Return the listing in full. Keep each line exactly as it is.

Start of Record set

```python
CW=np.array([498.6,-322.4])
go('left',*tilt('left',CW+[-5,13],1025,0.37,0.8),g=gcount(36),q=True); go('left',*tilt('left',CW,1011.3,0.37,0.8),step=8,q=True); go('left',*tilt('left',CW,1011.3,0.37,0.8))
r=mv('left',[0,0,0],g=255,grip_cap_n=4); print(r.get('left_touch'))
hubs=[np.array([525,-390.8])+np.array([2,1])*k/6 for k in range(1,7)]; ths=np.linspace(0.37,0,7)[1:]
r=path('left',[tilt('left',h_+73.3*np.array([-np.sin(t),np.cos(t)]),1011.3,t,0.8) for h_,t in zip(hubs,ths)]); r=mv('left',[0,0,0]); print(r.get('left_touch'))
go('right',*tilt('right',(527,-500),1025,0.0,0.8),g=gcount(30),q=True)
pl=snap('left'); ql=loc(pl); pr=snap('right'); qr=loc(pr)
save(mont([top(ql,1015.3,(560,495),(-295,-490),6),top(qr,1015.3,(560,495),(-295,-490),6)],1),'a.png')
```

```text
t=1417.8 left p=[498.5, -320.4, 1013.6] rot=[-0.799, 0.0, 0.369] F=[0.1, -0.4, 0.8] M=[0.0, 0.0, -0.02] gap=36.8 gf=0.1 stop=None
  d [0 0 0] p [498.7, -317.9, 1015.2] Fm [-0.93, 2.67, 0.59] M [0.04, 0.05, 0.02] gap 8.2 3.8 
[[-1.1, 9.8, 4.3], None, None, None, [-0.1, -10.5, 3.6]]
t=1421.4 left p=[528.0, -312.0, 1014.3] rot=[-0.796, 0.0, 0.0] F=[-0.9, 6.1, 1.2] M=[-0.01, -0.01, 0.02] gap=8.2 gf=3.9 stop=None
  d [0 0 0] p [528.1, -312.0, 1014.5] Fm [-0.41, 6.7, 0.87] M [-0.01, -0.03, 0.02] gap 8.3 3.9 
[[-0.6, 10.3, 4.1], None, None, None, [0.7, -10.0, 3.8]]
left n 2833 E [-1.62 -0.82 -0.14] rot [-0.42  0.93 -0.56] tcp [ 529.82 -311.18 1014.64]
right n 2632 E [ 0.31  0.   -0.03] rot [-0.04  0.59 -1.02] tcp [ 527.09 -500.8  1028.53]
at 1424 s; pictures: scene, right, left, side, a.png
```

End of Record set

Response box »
```python
CW=np.array([498.6,-322.4])
go('left',*tilt('left',CW+[-5,13],1025,0.37,0.8),g=gcount(36),q=True); go('left',*tilt('left',CW,1011.3,0.37,0.8),step=8,q=True); go('left',*tilt('left',CW,1011.3,0.37,0.8))
r=mv('left',[0,0,0],g=255,grip_cap_n=4); print(r.get('left_touch'))
hubs=[np.array([525,-390.8])+np.array([2,1])*k/6 for k in range(1,7)]; ths=np.linspace(0.37,0,7)[1:]
r=path('left',[tilt('left',h_+73.3*np.array([-np.sin(t),np.cos(t)]),1011.3,t,0.8) for h_,t in zip(hubs,ths)]); r=mv('left',[0,0,0]); print(r.get('left_touch'))
go('right',*tilt('right',(527,-500),1025,0.0,0.8),g=gcount(30),q=True)
pl=snap('left'); ql=loc(pl); pr=snap('right'); qr=loc(pr)
save(mont([top(ql,1015.3,(560,495),(-295,-490),6),top(qr,1015.3,(560,495),(-295,-490),6)],1),'a.png')
```

```text
t=1417.8 left p=[498.5, -320.4, 1013.6] rot=[-0.799, 0.0, 0.369] F=[0.1, -0.4, 0.8] M=[0.0, 0.0, -0.02] gap=36.8 gf=0.1 stop=None
  d [0 0 0] p [498.7, -317.9, 1015.2] Fm [-0.93, 2.67, 0.59] M [0.04, 0.05, 0.02] gap 8.2 3.8 
[[-1.1, 9.8, 4.3], None, None, None, [-0.1, -10.5, 3.6]]
t=1421.4 left p=[528.0, -312.0, 1014.3] rot=[-0.796, 0.0, 0.0] F=[-0.9, 6.1, 1.2] M=[-0.01, -0.01, 0.02] gap=8.2 gf=3.9 stop=None
  d [0 0 0] p [528.1, -312.0, 1014.5] Fm [-0.41, 6.7, 0.87] M [-0.01, -0.03, 0.02] gap 8.3 3.9 
[[-0.6, 10.3, 4.1], None, None, None, [0.7, -10.0, 3.8]]
left n 2833 E [-1.62 -0.82 -0.14] rot [-0.42  0.93 -0.56] tcp [ 529.82 -311.18 1014.64]
right n 2632 E [ 0.31  0.   -0.03] rot [-0.04  0.59 -1.02] tcp [ 527.09 -500.8  1028.53]
at 1424 s; pictures: scene, right, left, side, a.png
```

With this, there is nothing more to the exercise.